It is no great wonder to be able to understand the misery of suffering, or the suffering of change, since some common practitioners realize that physical pleasures are something which will change into suffering and they can thus become separated from attachment. The third type of suffering, that of collective pervasiveness, is dealt with exclusively in the Buddhist tradition, as it deals with the body, the continuity of form which is the product of karma and delusions. Developing a proper renunciation based on understanding the third type of suffering is what is stressed in Buddhism. Je Tzongkhapa said in reply to questions: our physical form is the basis for all types of experiences of suffering and unpleasant feelings, it collects many types of misery and one should at least try to develop renunciation by realizing this nature of suffering. Renunciation means developing a strong determination and will, from being dissatisfied at seeing all the births in samsara; a feeling of distaste, disgust and frustration with being trapped in this cycle of rebirths. Renunciation is a very important practice. In one of his actual physical appearances to Je Tzongkhapa, Manjushri gave a teaching on the "Three Principles of the Path": Renunciation, Bodhichitta and the View of Voidness. The reason why it is called a principle is because in order to become free of samsara you must have developed full renunciation. To become fully Enlightened, the essential thing is to have developed Bodhichitta. So you really have to see all of samsara as suffering and become determined to set yourself free from it. This is renunciation.

Before you can develop sympathetic consideration for sentient beings, to the point of not being able to endure the types of suffering that beings have to undergo, it is very important first for oneself to develop a comprehensive understanding of one's own situation, and the suffering oneself has to go through. It is not sufficient to be like a spectator watching a show; there will not be real intensity watching others, if you have not developed a realization of your own state of suffering in samsara. Thinking of one's own suffering here in samsara will induce renunciation. Then, when you develop a sympathetic consideration for others' suffering, you can develop compassion. From realizing our own position in samsara, from renunciation of our own suffering, we fear falling into the three lower realms and go for Refuge. This is the lowest level of motivation. We cannot remain at that level, but have to develop the intermediate motivation. By developing proper renunciation, seeing the suffering nature of all samsara, we have to develop an ardent desire to liberate oneself and achieve nirvana, which is freedom from all delusions and states of suffering. Having generated that desire, the way to achieve our wish is to practice the Three Higher Trainings: Morality or Ethics, Meditation and Wisdom.

The main point of the teachings on Day 3 were really geared to developing renunciation. What you really need to renounce is the samsara, not the samsaric picnic spots. Actually, those too, but if you don’t want to right now, you don't. The samsaric picnic spots are the glue that keeps us in samsara, a tiny, little joy you are given, making you tremendously happy and willing to go on in samsara. We don't know that this tiny joy is suffering in nature anyway. It comes out as a pleasant feeling. It is the carrot that samsara shows us, but of course there is the stick behind it. This is attachment and obsession. That is the real thing that binds us.
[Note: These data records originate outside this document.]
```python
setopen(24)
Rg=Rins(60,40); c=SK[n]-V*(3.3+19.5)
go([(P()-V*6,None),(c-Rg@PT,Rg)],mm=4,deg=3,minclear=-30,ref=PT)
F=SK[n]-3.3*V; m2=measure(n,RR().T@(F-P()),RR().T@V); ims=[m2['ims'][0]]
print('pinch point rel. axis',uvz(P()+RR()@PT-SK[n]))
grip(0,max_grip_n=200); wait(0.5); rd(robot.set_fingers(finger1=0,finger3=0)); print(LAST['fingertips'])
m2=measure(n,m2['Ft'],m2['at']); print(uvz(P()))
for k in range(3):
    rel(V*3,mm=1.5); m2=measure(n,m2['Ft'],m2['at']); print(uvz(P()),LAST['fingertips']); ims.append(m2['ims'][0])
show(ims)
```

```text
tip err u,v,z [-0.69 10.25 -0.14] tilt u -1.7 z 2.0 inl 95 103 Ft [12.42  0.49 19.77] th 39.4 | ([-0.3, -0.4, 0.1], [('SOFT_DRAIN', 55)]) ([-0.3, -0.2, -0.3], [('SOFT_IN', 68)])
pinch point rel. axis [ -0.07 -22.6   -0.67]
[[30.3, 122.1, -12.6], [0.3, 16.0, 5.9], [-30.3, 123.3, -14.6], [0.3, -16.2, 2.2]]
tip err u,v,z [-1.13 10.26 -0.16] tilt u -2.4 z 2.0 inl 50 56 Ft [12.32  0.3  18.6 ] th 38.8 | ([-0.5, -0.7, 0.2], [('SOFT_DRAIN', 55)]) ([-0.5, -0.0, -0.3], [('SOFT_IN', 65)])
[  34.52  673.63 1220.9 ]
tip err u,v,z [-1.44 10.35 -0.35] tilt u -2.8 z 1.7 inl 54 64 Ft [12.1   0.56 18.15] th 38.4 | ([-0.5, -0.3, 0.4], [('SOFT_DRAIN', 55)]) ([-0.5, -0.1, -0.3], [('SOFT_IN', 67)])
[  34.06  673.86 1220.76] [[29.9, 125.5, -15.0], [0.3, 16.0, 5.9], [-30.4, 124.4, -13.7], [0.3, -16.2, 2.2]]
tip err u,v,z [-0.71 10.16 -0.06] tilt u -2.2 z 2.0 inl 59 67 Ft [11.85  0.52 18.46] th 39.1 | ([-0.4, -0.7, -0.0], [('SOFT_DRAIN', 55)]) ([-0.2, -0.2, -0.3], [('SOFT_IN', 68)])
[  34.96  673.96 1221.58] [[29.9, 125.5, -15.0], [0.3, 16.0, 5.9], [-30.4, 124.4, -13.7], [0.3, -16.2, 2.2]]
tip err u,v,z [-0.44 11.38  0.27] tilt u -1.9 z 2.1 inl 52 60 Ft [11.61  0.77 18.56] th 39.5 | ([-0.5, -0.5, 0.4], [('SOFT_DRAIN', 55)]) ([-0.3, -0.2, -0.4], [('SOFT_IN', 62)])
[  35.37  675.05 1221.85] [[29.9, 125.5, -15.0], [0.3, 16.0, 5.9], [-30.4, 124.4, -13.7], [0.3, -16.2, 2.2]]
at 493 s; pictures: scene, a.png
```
Ego is the root of samsara. That produces hatred, putting fire under us, so we fight. Then of course you will get tired and that's when ego produces attachment and obsession. You feel a slight relief compared to the push of hatred. The way we are engaged in samsara is all ego's tricks and manifestations. It is the manifestation of evil. I don't look at the evil as an external being with horns and a tail, like we see sometimes on television. The real evil is the ego within ourselves. It completely misuses the individual. The ego makes sure we remain in samsara as its slaves. We don't see that. Otherwise nobody would stay. That's why we say in Buddhism that we are confused and deluded and have dualistic view. The whole idea is coming because of that. I still think that Kyajbe Rimpoche has not yet finished the second mindfulness, the mindfulness of compassion or bodhimind.

Although it says compassion, it refers to great compassion, the root of bodhimind. From the great compassion the bodhimind is bound to develop. It is certain to develop. Great compassion is so strong and powerful. It cannot get off track at all. It pushes the individual tremendously to help. You constantly think, "What can I do? Whatever I can do, I will commit myself and definitely do." This will shift you from the great compassion to the seventh stage: commitment. You give a solemn commitment from yourself to all sentient beings to solve their problem, to help them and bring joy.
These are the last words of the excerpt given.